Cheguei na Feira de Zócalo em cima da hora, pois fui acompanhado pelo fotógrafo Lázaro Coutinho, que, justamente naquela fatídica tarde, resolvera visitar o Museu de Antropologia e, no trajeto de retorno ao hotel, pegáramos um baita congestionamento, o que me deixou nervoso. Havia muita gente transitando entre os estandes de venda, lanchonetes e espaços culturais. Dispuseram umas duzentas cadeiras para nossa plateia. Faltavam poucos minutos para começar e apenas duas fileiras estavam cheias. Numa passada de olhos, contei vinte pessoas. Ainda assim, mostravam-se dispersas e desatentas, como se aproveitassem a oferta das cadeiras para fazerem uma pausa nas compras ou esperarem o momento mais adequado para pegar o metrô. Pensei: nada muito diferente do Brasil.
O mestre de cerimônias se aproximou do microfone e fez nossa apresentação. Duas pessoas se levantaram na segunda fileira e saíram: dezoito. A primeira rodada de perguntas foi formulada. Tentei concentrar minha atenção nas respostas. Logo eu teria cumprido o meu dever e poderia relaxar com os amigos num bar próximo. Talvez risse daquela situação. Uma segunda rodada saiu do forno. Domeneck não decepcionou. Eu também não. Acabei me envolvendo com o debate e esquecendo o público. Quando pintou uma pausa, resolvi olhar para a frente e percebi que umas cem cadeiras estavam ocupadas.
Veio uma terceira safra de questões, todas instigantes e ligeiramente perigosas. Dessa vez, as respostas demandaram maior esforço e tempo. Estávamos nos saindo bem. Para terminar o trabalho, bastaria lermos trechos de nossos livros e o microfone seria aberto para livre manifestação do público. Era tudo o que eu temia. “Lá vem o louco da plateia”, eu pensei. “Vão protestar da política do governo, da alta taxa dos crimes, recitar versos horríveis e pueris, avacalhar o que estava tão bonito.” No entanto, me passaram uma rasteira. Eles comentaram nossas leituras, citaram autores brasileiros conhecidos e, sobretudo, demonstraram um vivo interesse pelo que estava sendo produzido no Brasil de então. Eu me senti envergonhado.
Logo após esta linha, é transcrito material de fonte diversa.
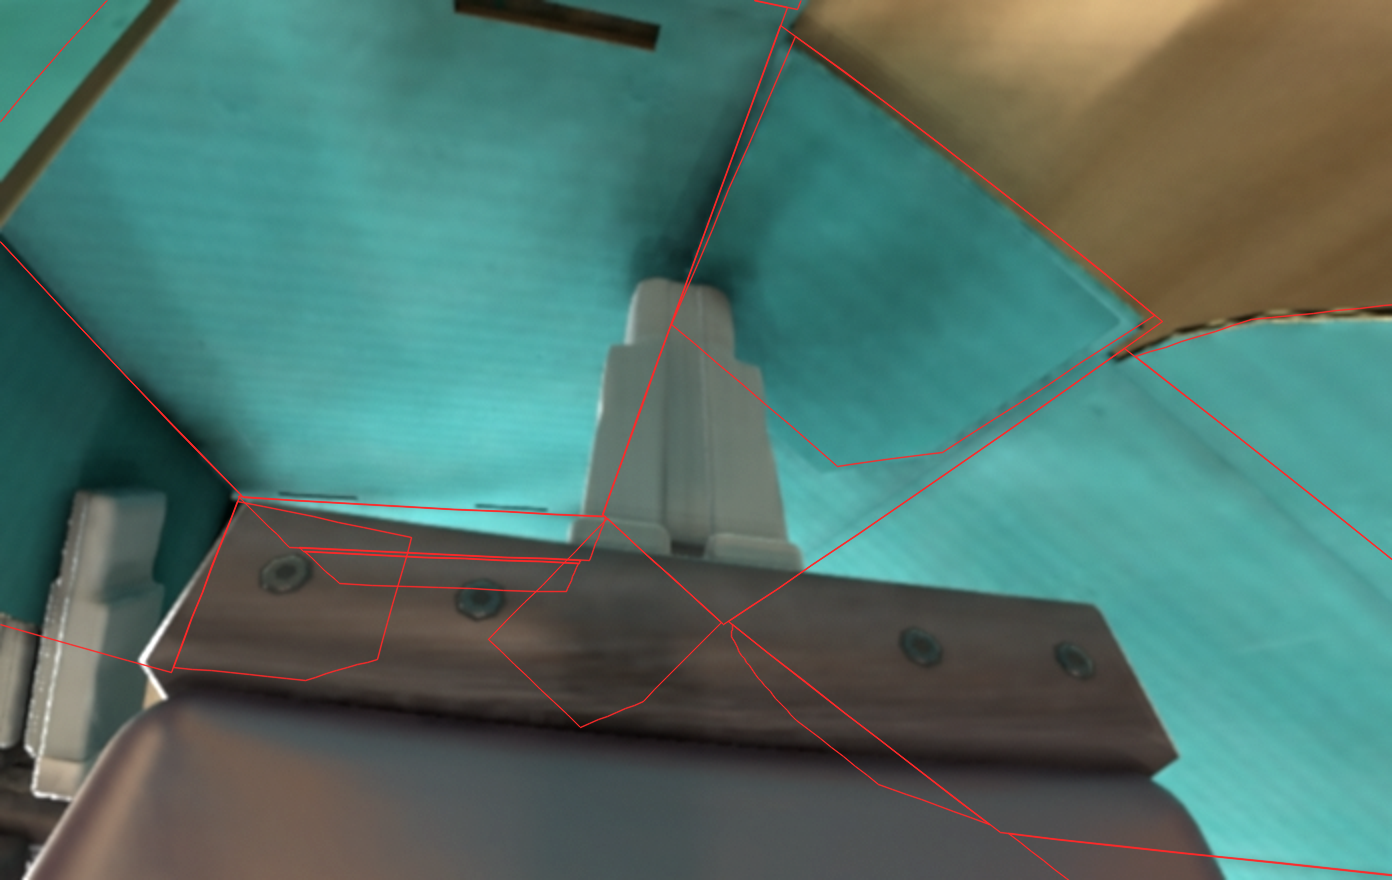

Quando descemos do palco, uma pequena multidão de jovens, que não conseguira encontrar assentos vazios nos duzentos lugares disponíveis, me cercou. Pediam autógrafos no prospecto da palestra, fotos, apertos de mãos e beijos. Não vi se com o Domeneck se passava o mesmo, mas fui obrigado a responder novas perguntas e a prestar informações sobre o lançamento do meu livro por mais de meia hora. Enquanto isso, Lázaro captava, registrava as imagens e comentava com meu editor, que aguardava pacientemente num canto, ser aquele meu “momento Lady Gaga”. À noite, no bar, entre jocoso e orgulhoso, eu afirmaria aos presentes: “Lady Gaga c’est moi”. Mesmo que, somente, por um par de horas.